More than Optimism
I sat on the closed toilet in our RV bathroom and listened to her sob over the phone.
I was in the bathroom because it was the one place where I could snag a bit of quiet and space.
We were in an RV because our home had been destroyed by a hurricane eight months earlier.
We were home that Sunday because our military family had failed to find a church home for the first time in five assignments.
Outside, the trees were snapped like matchsticks. Inside, the voice of one of my dearest friends reverberated through my cell phone, telling me how her heart had been snapped in two. The brokenness around me and inside me was far past overwhelming.
It was in that moment that I looked up and saw the verse I had painted and framed for our bathroom wall, a constant needed reminder as our family walked through this season: Hope does not disappoint (Romans 5:5 NASB).
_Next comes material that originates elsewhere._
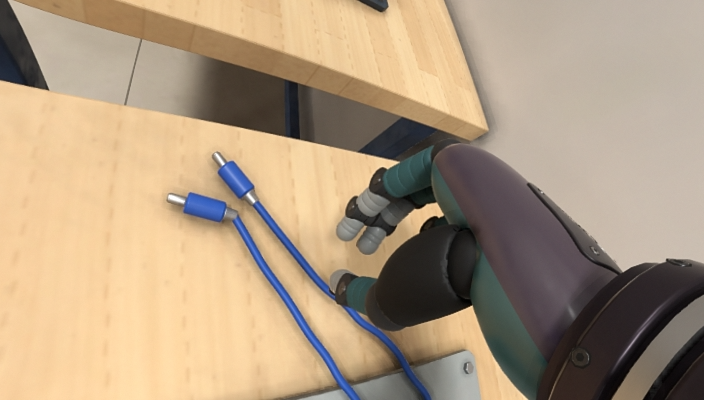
How can I hold out hope when there seems to be no healing? How is there hope when what I see is broken past fixability? How can I offer hope to someone going through the unimaginable?
It was in that moment that I began to learn the difference between hope and optimism.
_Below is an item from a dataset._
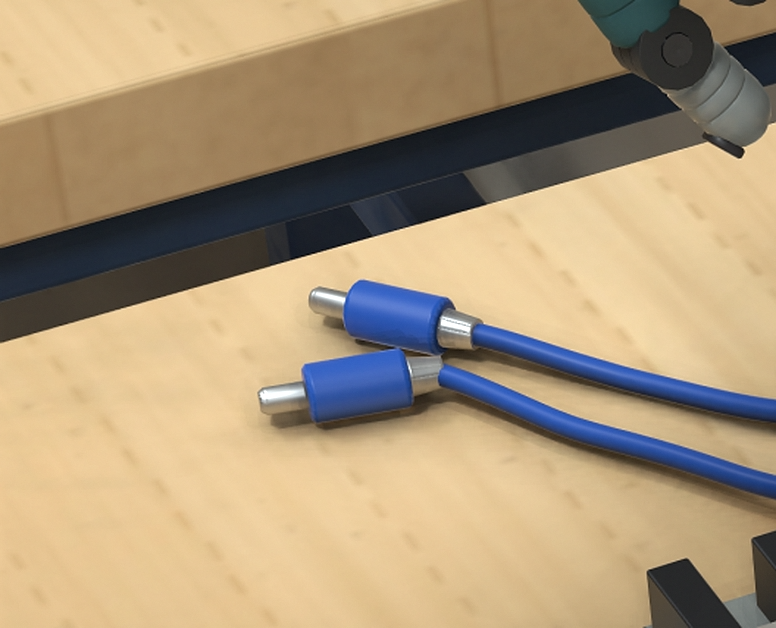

Optimism would have had me say in that moment: It’s going to be okay! Things may not be as bad as they seem! This will all get fixed!
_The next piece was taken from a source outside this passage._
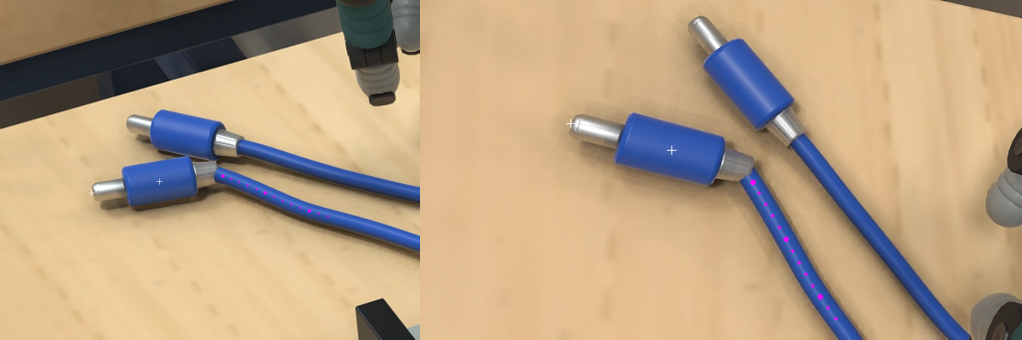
One look out the window at the eight month old destruction of a Category Five hurricane proves optimism wrong. Some things are not fixable. Some scars cannot be magically erased.
No, optimism was not the answer, but hope was because hope says: This may not get fixed, but God is still good. This is truly heartbreaking, but you are not alone. This may be the hardest thing you have been through, but God will be with you every stumbling step of the way, no matter how alone you may feel.
I didn’t say those things to my friend on the phone. I just listened. I was with her, even though we were separated by phone lines and oceans. But I noticed one thing:
I was home to take her call.
Any other year on any other Sunday morning I would’ve been at church with my phone on silent in my purse, none the wiser that my friend needed me to be Christ—comforter, friend, counselor—to her in that moment. But that year on that Sunday, I wasn’t.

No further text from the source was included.